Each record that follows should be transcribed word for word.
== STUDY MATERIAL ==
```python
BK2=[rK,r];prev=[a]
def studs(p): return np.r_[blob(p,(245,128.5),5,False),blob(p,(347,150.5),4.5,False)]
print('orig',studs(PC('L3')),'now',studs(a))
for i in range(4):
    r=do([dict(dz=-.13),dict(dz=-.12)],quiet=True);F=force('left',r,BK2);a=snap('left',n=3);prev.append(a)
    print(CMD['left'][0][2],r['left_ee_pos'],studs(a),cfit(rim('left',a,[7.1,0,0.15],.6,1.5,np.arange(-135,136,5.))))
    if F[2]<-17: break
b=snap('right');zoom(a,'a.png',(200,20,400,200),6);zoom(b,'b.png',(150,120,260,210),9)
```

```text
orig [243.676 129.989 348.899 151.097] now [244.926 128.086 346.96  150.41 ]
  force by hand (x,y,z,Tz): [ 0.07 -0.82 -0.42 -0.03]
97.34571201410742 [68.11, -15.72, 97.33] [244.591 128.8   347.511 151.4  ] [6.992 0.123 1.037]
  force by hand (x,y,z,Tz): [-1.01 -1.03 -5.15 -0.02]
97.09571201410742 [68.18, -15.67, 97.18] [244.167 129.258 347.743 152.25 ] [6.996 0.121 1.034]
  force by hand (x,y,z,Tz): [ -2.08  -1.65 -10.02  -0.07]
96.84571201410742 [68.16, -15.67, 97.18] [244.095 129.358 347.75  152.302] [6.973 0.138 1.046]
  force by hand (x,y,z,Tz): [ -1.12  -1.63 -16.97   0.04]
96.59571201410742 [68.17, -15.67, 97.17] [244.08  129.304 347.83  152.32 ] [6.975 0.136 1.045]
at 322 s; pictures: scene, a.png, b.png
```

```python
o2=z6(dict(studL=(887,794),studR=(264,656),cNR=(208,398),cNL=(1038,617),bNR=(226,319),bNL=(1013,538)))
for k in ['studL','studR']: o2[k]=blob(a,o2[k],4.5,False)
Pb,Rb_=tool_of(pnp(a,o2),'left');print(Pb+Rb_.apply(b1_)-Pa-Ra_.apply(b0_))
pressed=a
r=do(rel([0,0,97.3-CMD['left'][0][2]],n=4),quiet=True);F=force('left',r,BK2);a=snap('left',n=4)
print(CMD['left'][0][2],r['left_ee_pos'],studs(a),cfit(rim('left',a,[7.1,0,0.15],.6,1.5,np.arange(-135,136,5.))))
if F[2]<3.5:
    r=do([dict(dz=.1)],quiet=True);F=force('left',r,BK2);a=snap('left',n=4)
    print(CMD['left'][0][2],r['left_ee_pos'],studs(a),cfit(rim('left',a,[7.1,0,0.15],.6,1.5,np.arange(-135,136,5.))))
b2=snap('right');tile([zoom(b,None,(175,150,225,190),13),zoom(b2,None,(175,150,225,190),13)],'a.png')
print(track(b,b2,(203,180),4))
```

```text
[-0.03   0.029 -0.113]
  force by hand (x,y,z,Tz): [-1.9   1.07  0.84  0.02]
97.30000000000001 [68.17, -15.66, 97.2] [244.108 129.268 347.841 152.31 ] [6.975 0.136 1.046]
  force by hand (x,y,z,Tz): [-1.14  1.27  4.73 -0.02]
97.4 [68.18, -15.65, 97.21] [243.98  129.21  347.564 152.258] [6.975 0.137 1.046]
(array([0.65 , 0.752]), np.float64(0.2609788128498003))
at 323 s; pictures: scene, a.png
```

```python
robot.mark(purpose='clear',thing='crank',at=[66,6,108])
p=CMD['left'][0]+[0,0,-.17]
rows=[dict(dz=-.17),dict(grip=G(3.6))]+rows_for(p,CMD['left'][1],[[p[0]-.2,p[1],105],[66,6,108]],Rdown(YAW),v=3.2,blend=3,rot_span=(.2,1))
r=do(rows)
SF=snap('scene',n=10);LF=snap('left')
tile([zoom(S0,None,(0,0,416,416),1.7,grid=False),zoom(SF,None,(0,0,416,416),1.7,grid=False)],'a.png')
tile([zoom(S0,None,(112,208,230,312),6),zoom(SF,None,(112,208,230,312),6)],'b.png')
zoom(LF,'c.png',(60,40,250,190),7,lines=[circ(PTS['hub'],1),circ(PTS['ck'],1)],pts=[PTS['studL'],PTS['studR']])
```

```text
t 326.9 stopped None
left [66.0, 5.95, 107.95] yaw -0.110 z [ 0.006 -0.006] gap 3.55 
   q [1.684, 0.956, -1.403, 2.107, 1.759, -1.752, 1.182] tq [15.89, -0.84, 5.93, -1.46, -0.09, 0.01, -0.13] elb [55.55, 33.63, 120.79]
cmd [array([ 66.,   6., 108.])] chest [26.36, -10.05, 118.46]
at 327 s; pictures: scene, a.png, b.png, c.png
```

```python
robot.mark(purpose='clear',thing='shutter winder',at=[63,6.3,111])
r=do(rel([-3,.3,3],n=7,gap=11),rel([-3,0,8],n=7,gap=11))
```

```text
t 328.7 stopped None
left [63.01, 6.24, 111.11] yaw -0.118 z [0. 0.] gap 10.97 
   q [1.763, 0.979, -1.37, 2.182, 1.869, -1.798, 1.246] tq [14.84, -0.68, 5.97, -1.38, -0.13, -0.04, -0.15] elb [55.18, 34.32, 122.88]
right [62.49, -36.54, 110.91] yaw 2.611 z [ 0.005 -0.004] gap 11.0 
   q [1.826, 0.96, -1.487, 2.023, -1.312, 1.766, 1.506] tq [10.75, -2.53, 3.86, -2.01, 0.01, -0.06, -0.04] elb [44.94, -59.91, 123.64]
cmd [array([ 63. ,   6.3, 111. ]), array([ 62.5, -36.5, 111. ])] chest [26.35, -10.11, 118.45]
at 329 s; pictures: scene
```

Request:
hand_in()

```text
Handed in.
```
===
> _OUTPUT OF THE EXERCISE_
```python
BK2=[rK,r];prev=[a]
def studs(p): return np.r_[blob(p,(245,128.5),5,False),blob(p,(347,150.5),4.5,False)]
print('orig',studs(PC('L3')),'now',studs(a))
for i in range(4):
    r=do([dict(dz=-.13),dict(dz=-.12)],quiet=True);F=force('left',r,BK2);a=snap('left',n=3);prev.append(a)
    print(CMD['left'][0][2],r['left_ee_pos'],studs(a),cfit(rim('left',a,[7.1,0,0.15],.6,1.5,np.arange(-135,136,5.))))
    if F[2]<-17: break
b=snap('right');zoom(a,'a.png',(200,20,400,200),6);zoom(b,'b.png',(150,120,260,210),9)
```

```text
orig [243.676 129.989 348.899 151.097] now [244.926 128.086 346.96  150.41 ]
  force by hand (x,y,z,Tz): [ 0.07 -0.82 -0.42 -0.03]
97.34571201410742 [68.11, -15.72, 97.33] [244.591 128.8   347.511 151.4  ] [6.992 0.123 1.037]
  force by hand (x,y,z,Tz): [-1.01 -1.03 -5.15 -0.02]
97.09571201410742 [68.18, -15.67, 97.18] [244.167 129.258 347.743 152.25 ] [6.996 0.121 1.034]
  force by hand (x,y,z,Tz): [ -2.08  -1.65 -10.02  -0.07]
96.84571201410742 [68.16, -15.67, 97.18] [244.095 129.358 347.75  152.302] [6.973 0.138 1.046]
  force by hand (x,y,z,Tz): [ -1.12  -1.63 -16.97   0.04]
96.59571201410742 [68.17, -15.67, 97.17] [244.08  129.304 347.83  152.32 ] [6.975 0.136 1.045]
at 322 s; pictures: scene, a.png, b.png
```

```python
o2=z6(dict(studL=(887,794),studR=(264,656),cNR=(208,398),cNL=(1038,617),bNR=(226,319),bNL=(1013,538)))
for k in ['studL','studR']: o2[k]=blob(a,o2[k],4.5,False)
Pb,Rb_=tool_of(pnp(a,o2),'left');print(Pb+Rb_.apply(b1_)-Pa-Ra_.apply(b0_))
pressed=a
r=do(rel([0,0,97.3-CMD['left'][0][2]],n=4),quiet=True);F=force('left',r,BK2);a=snap('left',n=4)
print(CMD['left'][0][2],r['left_ee_pos'],studs(a),cfit(rim('left',a,[7.1,0,0.15],.6,1.5,np.arange(-135,136,5.))))
if F[2]<3.5:
    r=do([dict(dz=.1)],quiet=True);F=force('left',r,BK2);a=snap('left',n=4)
    print(CMD['left'][0][2],r['left_ee_pos'],studs(a),cfit(rim('left',a,[7.1,0,0.15],.6,1.5,np.arange(-135,136,5.))))
b2=snap('right');tile([zoom(b,None,(175,150,225,190),13),zoom(b2,None,(175,150,225,190),13)],'a.png')
print(track(b,b2,(203,180),4))
```

```text
[-0.03   0.029 -0.113]
  force by hand (x,y,z,Tz): [-1.9   1.07  0.84  0.02]
97.30000000000001 [68.17, -15.66, 97.2] [244.108 129.268 347.841 152.31 ] [6.975 0.136 1.046]
  force by hand (x,y,z,Tz): [-1.14  1.27  4.73 -0.02]
97.4 [68.18, -15.65, 97.21] [243.98  129.21  347.564 152.258] [6.975 0.137 1.046]
(array([0.65 , 0.752]), np.float64(0.2609788128498003))
at 323 s; pictures: scene, a.png
```

```python
robot.mark(purpose='clear',thing='crank',at=[66,6,108])
p=CMD['left'][0]+[0,0,-.17]
rows=[dict(dz=-.17),dict(grip=G(3.6))]+rows_for(p,CMD['left'][1],[[p[0]-.2,p[1],105],[66,6,108]],Rdown(YAW),v=3.2,blend=3,rot_span=(.2,1))
r=do(rows)
SF=snap('scene',n=10);LF=snap('left')
tile([zoom(S0,None,(0,0,416,416),1.7,grid=False),zoom(SF,None,(0,0,416,416),1.7,grid=False)],'a.png')
tile([zoom(S0,None,(112,208,230,312),6),zoom(SF,None,(112,208,230,312),6)],'b.png')
zoom(LF,'c.png',(60,40,250,190),7,lines=[circ(PTS['hub'],1),circ(PTS['ck'],1)],pts=[PTS['studL'],PTS['studR']])
```

```text
t 326.9 stopped None
left [66.0, 5.95, 107.95] yaw -0.110 z [ 0.006 -0.006] gap 3.55 
   q [1.684, 0.956, -1.403, 2.107, 1.759, -1.752, 1.182] tq [15.89, -0.84, 5.93, -1.46, -0.09, 0.01, -0.13] elb [55.55, 33.63, 120.79]
cmd [array([ 66.,   6., 108.])] chest [26.36, -10.05, 118.46]
at 327 s; pictures: scene, a.png, b.png, c.png
```

```python
robot.mark(purpose='clear',thing='shutter winder',at=[63,6.3,111])
r=do(rel([-3,.3,3],n=7,gap=11),rel([-3,0,8],n=7,gap=11))
```

```text
t 328.7 stopped None
left [63.01, 6.24, 111.11] yaw -0.118 z [0. 0.] gap 10.97 
   q [1.763, 0.979, -1.37, 2.182, 1.869, -1.798, 1.246] tq [14.84, -0.68, 5.97, -1.38, -0.13, -0.04, -0.15] elb [55.18, 34.32, 122.88]
right [62.49, -36.54, 110.91] yaw 2.611 z [ 0.005 -0.004] gap 11.0 
   q [1.826, 0.96, -1.487, 2.023, -1.312, 1.766, 1.506] tq [10.75, -2.53, 3.86, -2.01, 0.01, -0.06, -0.04] elb [44.94, -59.91, 123.64]
cmd [array([ 63. ,   6.3, 111. ]), array([ 62.5, -36.5, 111. ])] chest [26.35, -10.11, 118.45]
at 329 s; pictures: scene
```

Request:
hand_in()

```text
Handed in.
```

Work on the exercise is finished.